By John Carr, NMA Massachusetts Activist

Reductio ad absurdum — proving a proposition false by showing that it leads to false or absurd results.

Today’s filler masquerading as news

Linda Finarelli is a lazy reporter. I don’t mean to pick on her in particular. She has plenty of company. But her report on Pennsylvania’s speed limit was the first result in my morning news search. It is my example for today.

The article begins “Motorists and safety experts, not surprisingly, have different views on raising the maximum speed limit to 70 mph on some Pennsylvania highways.”

Drama sells. The story has characters and conflict. Can experts save humanity from itself?

The story is no more than an informal survey of opinion. The sponsor and some people on Facebook like the bill. The insurance industry and some people on Facebook dislike it. State highway spokesmen refused to have opinions. The governor hasn’t told them what they think yet.

There are no experts in the story. The reporter found some generic anti-speed material on the IIHS web site. IIHS has “safety” in the name but is in fact a lobbying arm of the insurance industry. (Like state “highway safety” agencies exist to move money while safety research is done elsewhere.) Apparently the National Motorists Association was not consulted for motorists’ point of view. NMA would have explained what was wrong with the insurance industry’s assertions. The story would have been more informative and more boring.

A better lead would be “people on the internet talk about speed limits.” Put it that way and the article starts to sound like a waste of space.

Like I said, this article is not unusual. There was one like it out of Florida a few days earlier. A bill would allow 75 mph speed limits. Some anti-speed group claimed the “safety” title and the reporter bought it.

A simple starting point

Getting the complete facts takes work, but you can go a long way with a little thinking. Advocates of low speed limits like simplistic, absolute slogans. Following an absolute statement to an inevitable, ridiculous conclusion is called reductio ad absurdum.

We have all heard that people always go faster than the limit. “If the limit is raised they will go faster still,” says IIHS. The faster you drive, the longer it takes to stop. The more kinetic energy you have. The more gas you burn.

If I posted “SPEED LIMIT 200” would people drive 210? Of course not, their cars can’t go that fast. How fast did people drive in Montana with no speed limit? Not infinitely fast. Obviously people don’t always go above the speed limit, and they don’t always speed up when the limit goes up.

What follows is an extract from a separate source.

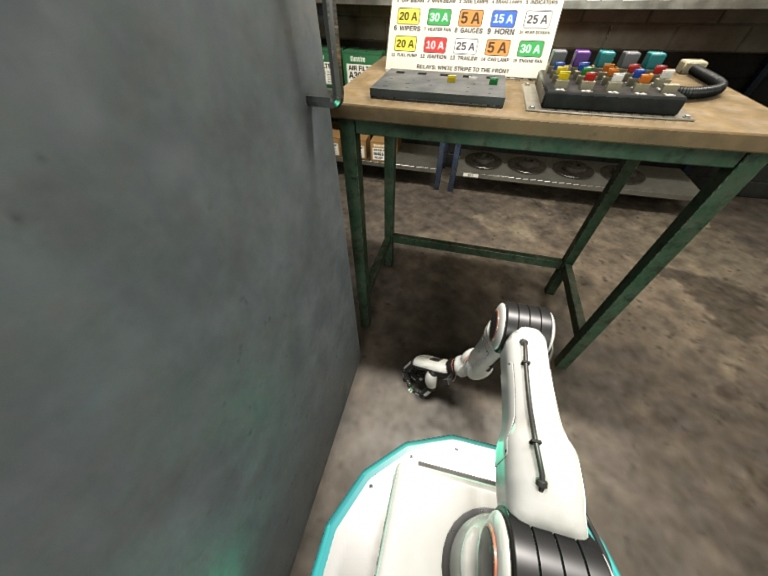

A constructive comment would tell us how fast are people driving now in Pennsylvania’s 65 mph zones and how fast they would go if the limit were 70. Do you even know how fast people are driving now? If not, how can you say how fast they will drive in the future?

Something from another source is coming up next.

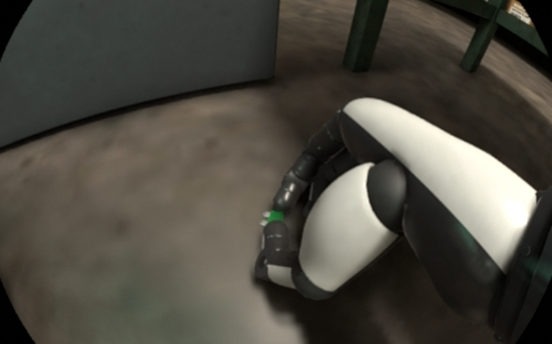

I can make an informed guess. We know what people do when not constrained by highway speed limits. In America they mostly drive between 70 and 80 miles per hour on rural Interstates. They also drive about that fast when there is a speed limit, or maybe 5 mph slower if there is perceived enforcement. (Signs don’t change speed. Police cars do.)

We can also follow the “speed kills” argument to its own absurd conclusion. If slower is always better, we should never move at all. But “speed kills” seems to mean “speeds over 55 kill” or “speeds over 65 kill.” Why would the best compromise between not moving and not dying be 55 instead of 80, or 65 instead of 100? Slogans don’t tell you. So stop printing slogans masquerading as news.

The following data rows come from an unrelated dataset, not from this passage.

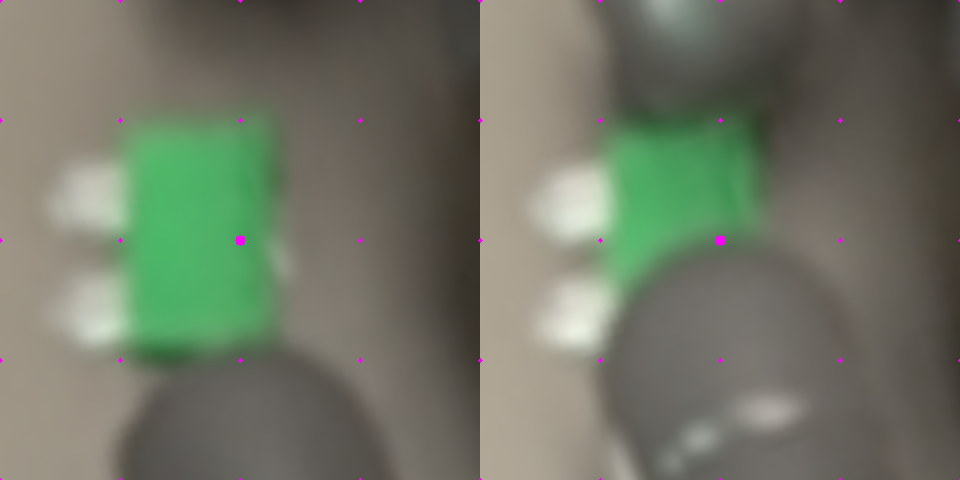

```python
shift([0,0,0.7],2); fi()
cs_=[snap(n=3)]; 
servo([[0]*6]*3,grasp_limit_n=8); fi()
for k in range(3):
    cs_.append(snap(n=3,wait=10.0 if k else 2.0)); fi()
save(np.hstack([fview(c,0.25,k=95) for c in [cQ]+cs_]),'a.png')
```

Some say driving faster wastes gas, it’s basic physics. Except you get zero miles per gallon while stopped. You’re better off speeding up. How fast? Slogans don’t tell you. Some cars get better mileage over the speed limit. Some don’t. You don’t know the answer for my car. I do, and I drive at a speed I can afford.

I don’t expect journalists to do advanced math, but they should be able to do at least this much logical reasoning. Spotting vague statements and trying to pin down the speaker to specifics is part of the job.

If slower is always better then we need to get rid of cars. If slower can be better, be specific and tell me why 65 is better than 60 or 70 for Pennsylvania.

How fast will people drive? What speed range is safe? What is the most efficient speed? The questions have answers if you look for them. Don’t look for them in mainstream media.